By Sharon L. Reidenbach

What happened to the glorious and dramatic events we like to think influenced who we’ve become? What if it were a mere comma? Or fear that redirected out life’s meaning?
For example, our Pledge of Allegiance to the flag is nothing like the Christian Socialist, Francis Bellamy wrote in August in 1892. “In the 1950’s, through the fear of Communism, the word ‘God’ was inserted to the Pledge thinking America would be protected”!
Then the biggest, and final change came through the rules of grammar! Congress wanted the comma placed after the word God, not Nation, making the phrase one thought, and that officially we were indeed a country founded on a belief in God! The Pledge had become both a patriotic oath, and a public prayer! This wasn’t what the revolutionist had in mind, nor Bellamy.
And there is another flag the Lord influenced. It is the oldest unchanged, free flag in the world, The Christian flag. It has no earthly bonds or allegiances, but to Christ. It exists for the world’s people regardless of sex, race, national, boundary, economic condition, affluence, or poverty, politics, slavery or freedom.
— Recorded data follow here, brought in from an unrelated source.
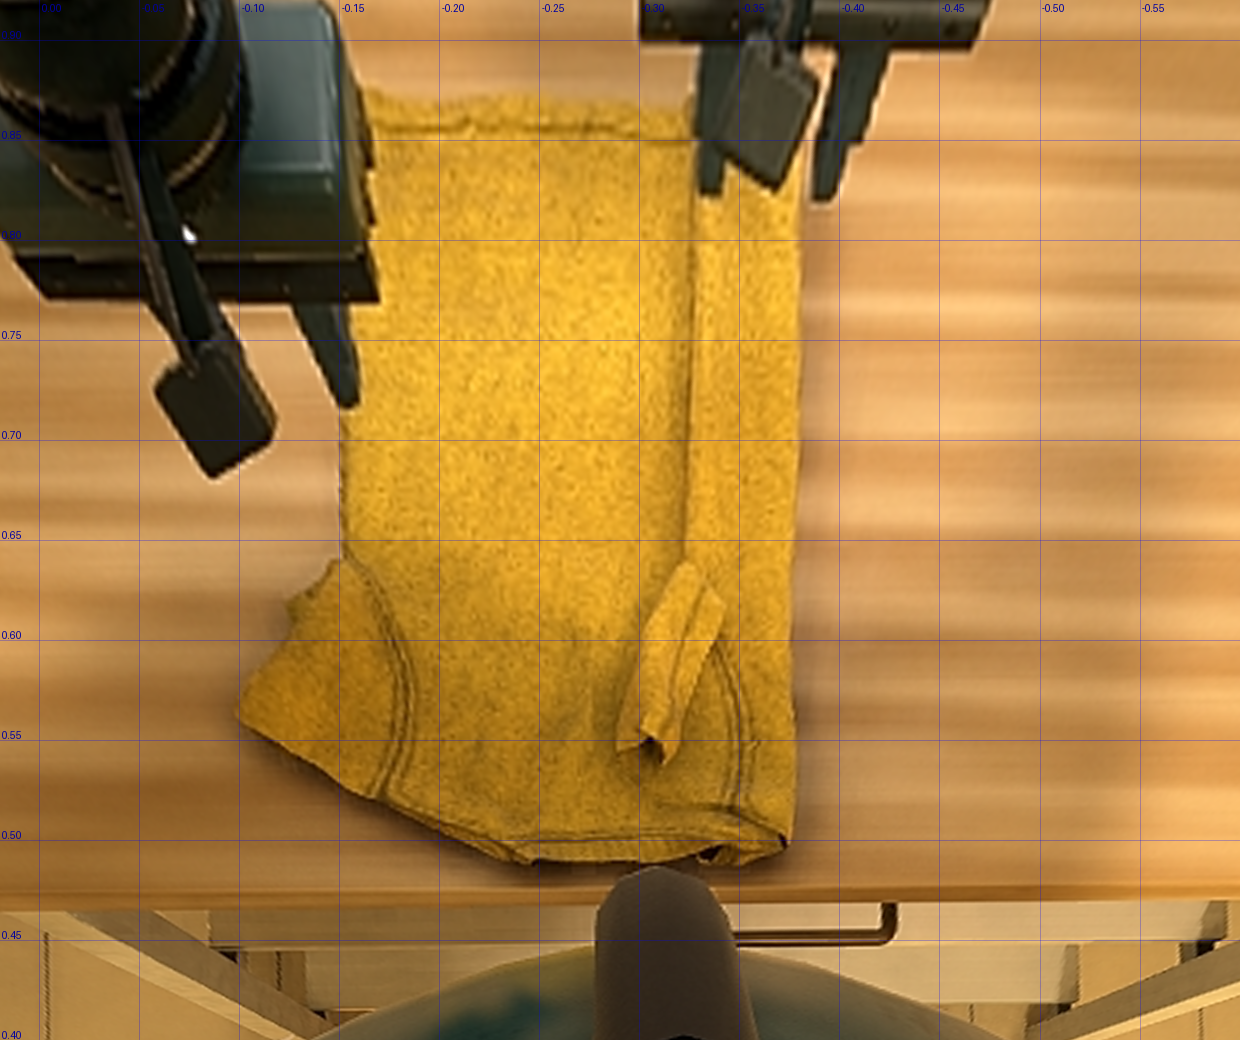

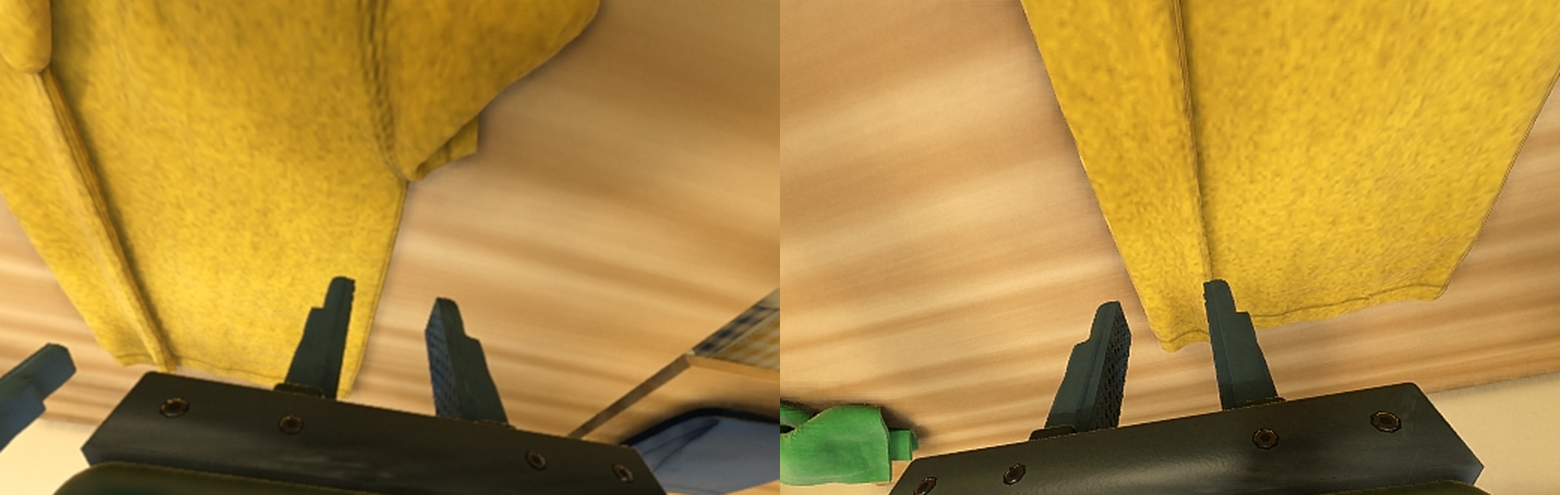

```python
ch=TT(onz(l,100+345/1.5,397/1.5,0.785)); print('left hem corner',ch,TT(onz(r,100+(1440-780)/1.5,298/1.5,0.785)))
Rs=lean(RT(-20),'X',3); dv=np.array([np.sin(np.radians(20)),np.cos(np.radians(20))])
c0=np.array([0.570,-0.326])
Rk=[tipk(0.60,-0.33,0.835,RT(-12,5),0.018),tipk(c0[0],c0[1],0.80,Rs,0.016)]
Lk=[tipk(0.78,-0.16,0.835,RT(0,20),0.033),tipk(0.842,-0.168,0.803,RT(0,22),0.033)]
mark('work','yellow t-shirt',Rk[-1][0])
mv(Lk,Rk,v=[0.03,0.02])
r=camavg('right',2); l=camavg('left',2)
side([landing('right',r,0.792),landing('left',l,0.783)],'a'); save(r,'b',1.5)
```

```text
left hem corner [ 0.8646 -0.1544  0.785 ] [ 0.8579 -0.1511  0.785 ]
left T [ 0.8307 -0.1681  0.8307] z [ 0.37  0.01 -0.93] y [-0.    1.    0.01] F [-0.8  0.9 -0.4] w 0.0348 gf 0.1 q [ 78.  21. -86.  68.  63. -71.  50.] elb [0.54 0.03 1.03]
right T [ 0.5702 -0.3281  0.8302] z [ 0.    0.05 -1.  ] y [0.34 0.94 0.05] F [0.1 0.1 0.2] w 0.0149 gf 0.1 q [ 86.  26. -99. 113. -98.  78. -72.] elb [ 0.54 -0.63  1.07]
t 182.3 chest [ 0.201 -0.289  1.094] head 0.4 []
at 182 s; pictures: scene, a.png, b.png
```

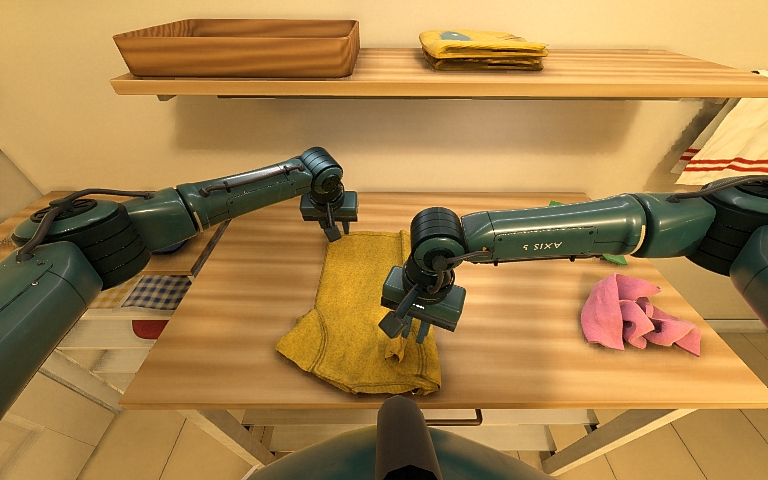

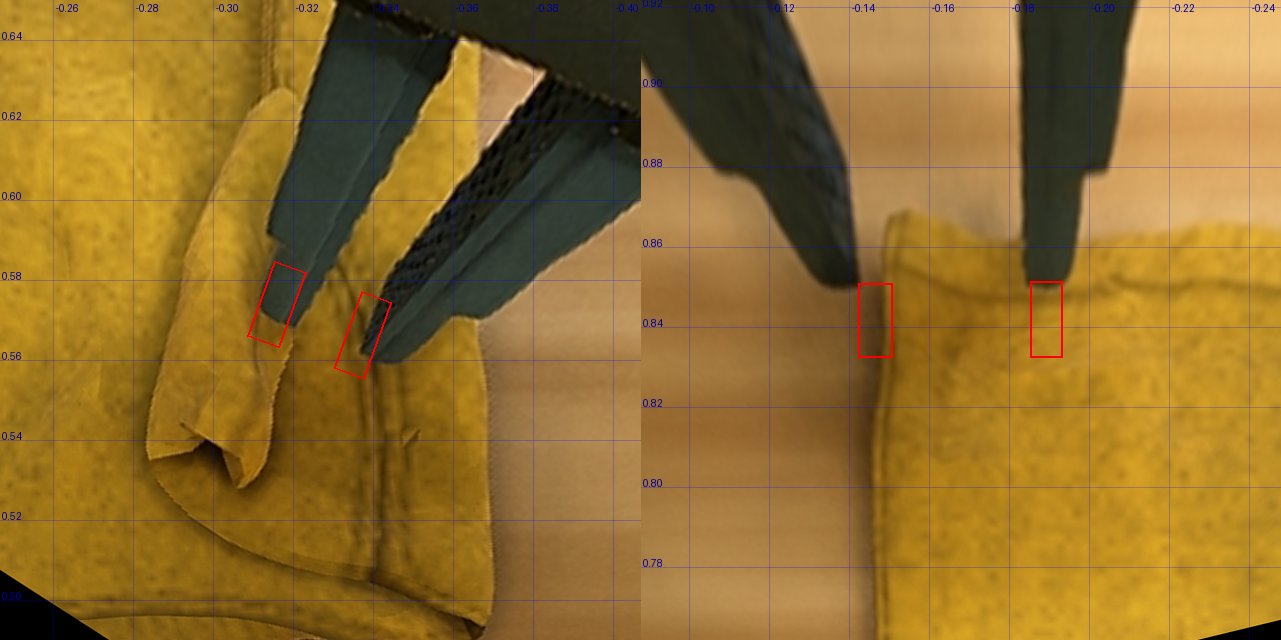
Yet, its conception wasn’t celestial! On September 26, 1897, Charles C. Overton, the Sunday school superintendent, had to fill in for a no-show guest speaker. He groped for something to say, spied the American flag and talked about symbolism. During his speech he proposed Christians should have their own flag. In 1907 he and Ralph Diffendorfer, secretary to the Methodist Young People’s Missionary movement, produced and promoted the Christian flag. But Lynn Harold Hough wrote the first pledge after hearing Diffendorfer talk about the flag.
Yes, we are a people who love the spectacular, and heavenly revelations. But God isn’t the god of the spectacular.
Rather, like with our life, He weaved His will into our patriotic Pledge, and into the Christian flag through a socialist, fear, a comma, a substitute speaker and two men. It’s the content that gives meaning to liberty and life, not the process.
I pledge allegiance to the flag of the United States of America, and to the Republic for which it stands. One nation under God, indivisible, with liberty and justice for all.
I pledge allegiance to the Christian Flag and to the Savior for whose Kingdom it stands. One Savior, crucified, risen, and coming again with life and liberty to all who believe.
God reminds us He’s at work using the small and unusual to bring about the final results glorifying Him. He’ll use any means for the greater good: 5 small stones, a teenage girl, a small boy’s lunch; size is not important. However we are suffering, be encouraged, He is behind the scene working for us. Perhaps changing our life with a comma!
“What is that in your hand?” And he [Moses] said, “A staff” (Exodus 4:2): And he led a nation.